In the section about molecular geometry, it says that CHsubscript4 is tetrahedral. I understand that. But it says that GeClsubscript2 is triangular planar. C and Ge both have four empty spots in their outer valence, right? The electron dot pattern for C would have four single dots around it, right? Wouldn't Ge's dot pattern be the same? Wouldn't they both have 4 unpaired electrons? So why does the book say that Ge binds to two Cl's and has a PAIRed set of electrons, making it triangular planar?

 

The mistake in thinking here was starting with an assumption about how carbon and germanium will be bonded before assembling the molecule. Here's the order to assemble the molecule:

 

1. Count valence electrons (4 for Ge, 7 for each Cl, for a total of 18)

2. Choose the central atom (this will be the atom farthest to the left in the periodic table, except for H), in this case Ge.

3. Attach two Cl's to the Ge with single bonds. At this point, you've used up 4 of the 18 valence electrons. The 14 remaining electrons will go on in pairs, starting with the outermost atoms.

4. Each Cl gets 3 sets of electrons. That uses up 12 of the 14 remaining electrons.
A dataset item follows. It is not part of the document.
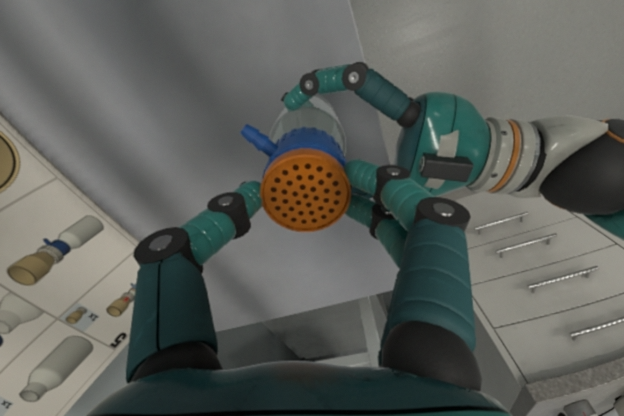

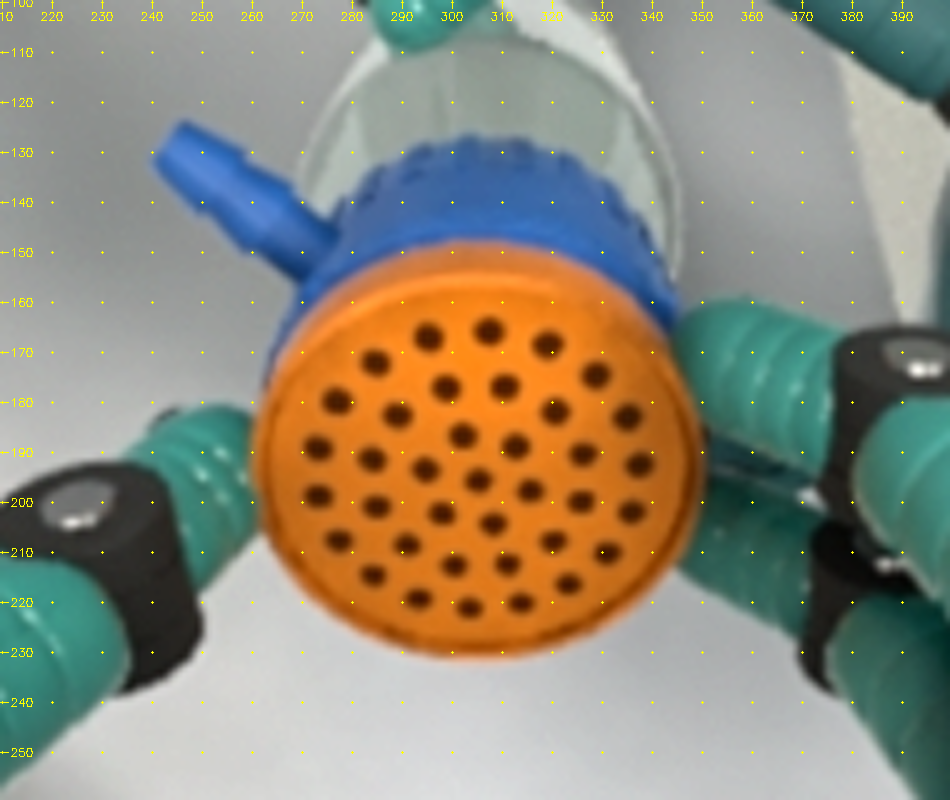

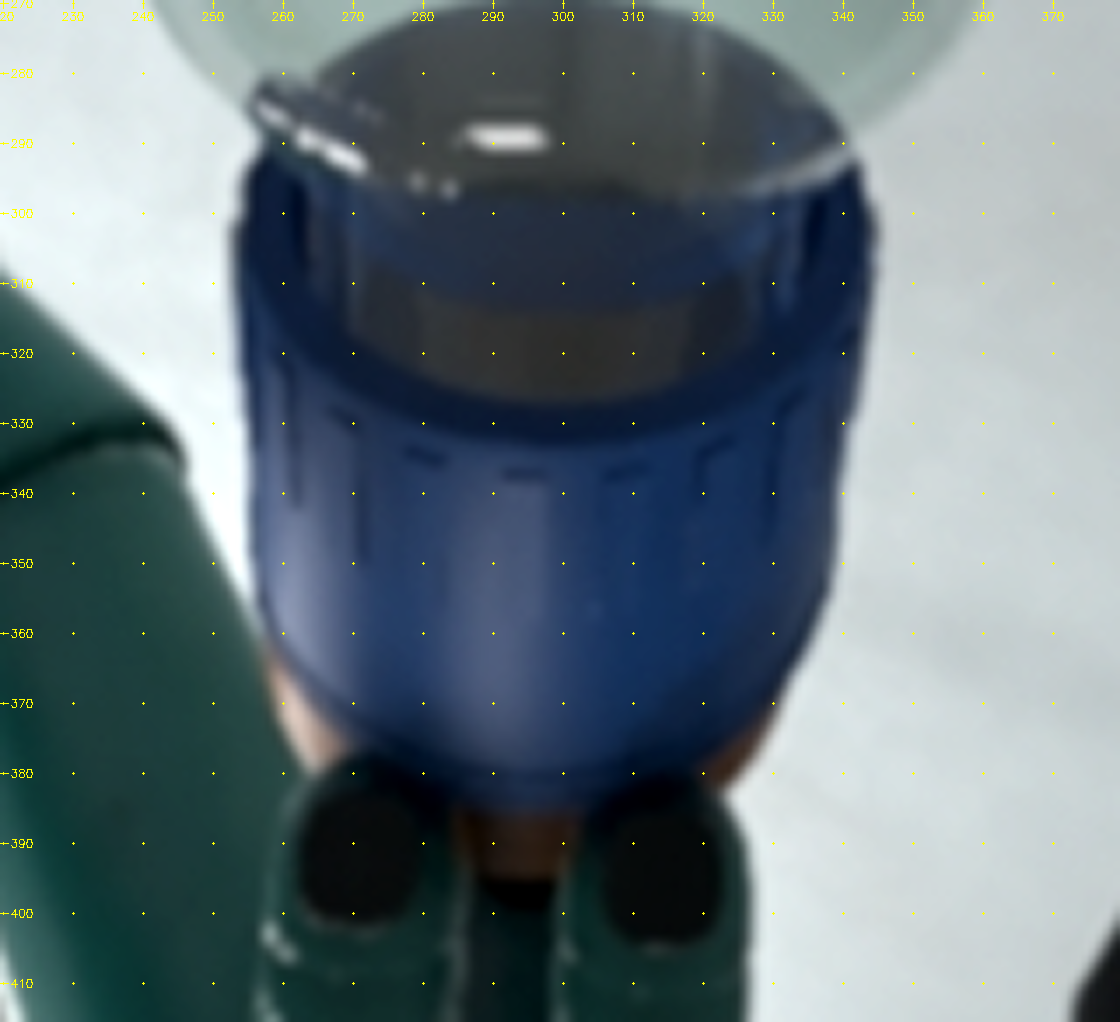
5. The last two go on as a pair of electrons on Ge.

 

(To make you feel better, this is an unusual molecule. Usually, things in this column make four bonds-sigma or pi.)

 

Why does having more electrons in an outer orbital make an atom have a greater pull on another electron (as long as the orbital isn't full)? Wouldn't it be the other way around moving across the period because the atoms in the shell would repel each other? It seems like it could vary with how many are paired, also, so if none are paired, there might be a greater pull than if 3 are paired and only one electron unpaired. I think I must be missing something. Or perhaps the model just isn't that good? And it looks like N is bigger than O. Why? What is the difference between ionization energy and electronegativity? I don't remember not understanding this the first time I read it. Sigh.

 

-Nan

 

Here's a short answer. The large effective nuclear charge means that the valence shell electrons are pulled hard down toward the nucleus. This results in a smaller atom. Atom size, in general, decreases as you go across a period because the Zeff increases.

 

Now, if the NUCLEAR (which is positive) charge is increasing, it makes sense that the atom is more interested in attracting electrons (which are negative).

 

Finally, there is a tremendous stabilizing influence when the p-orbital is "completed". The entire subshell moves down toward the nucleus and becomes more stable. Adding just one electron to F does increase the amount of repulsion between valance electrons, BUT all six electrons in the p-orbital are stabilized as a result of the filled shell.

 

 

Let me know if this is still confusing.....

[Miss Marple]

Here's a link that might help you visualize the GeCl2 molecule. Is it the word "Paired" set that is confusing? It's basically a leftover pair of electrons. I believe unbound electrons take up a bit more space than those that are bonded which causes the molecule to bend some.

 

Electronegativity increases as one moves from left to right across the periodic table and as one goes down the periodic table. Atomic size (radius) is the inverse of this. As one moves from left to right the radius decreases due to increasing protons pulling harder on the electrons - bringing them closer to the nucleus. So, yes, nitrogen would be slightly larger than oxygen because it has fewer protons in the nucleus. Electronegativity is a measure of the ability of an atom to attract electrons towards itself. So since Fluorine has more protons than oxygen it will attract its electrons more forcefully which will also make it a smaller atom.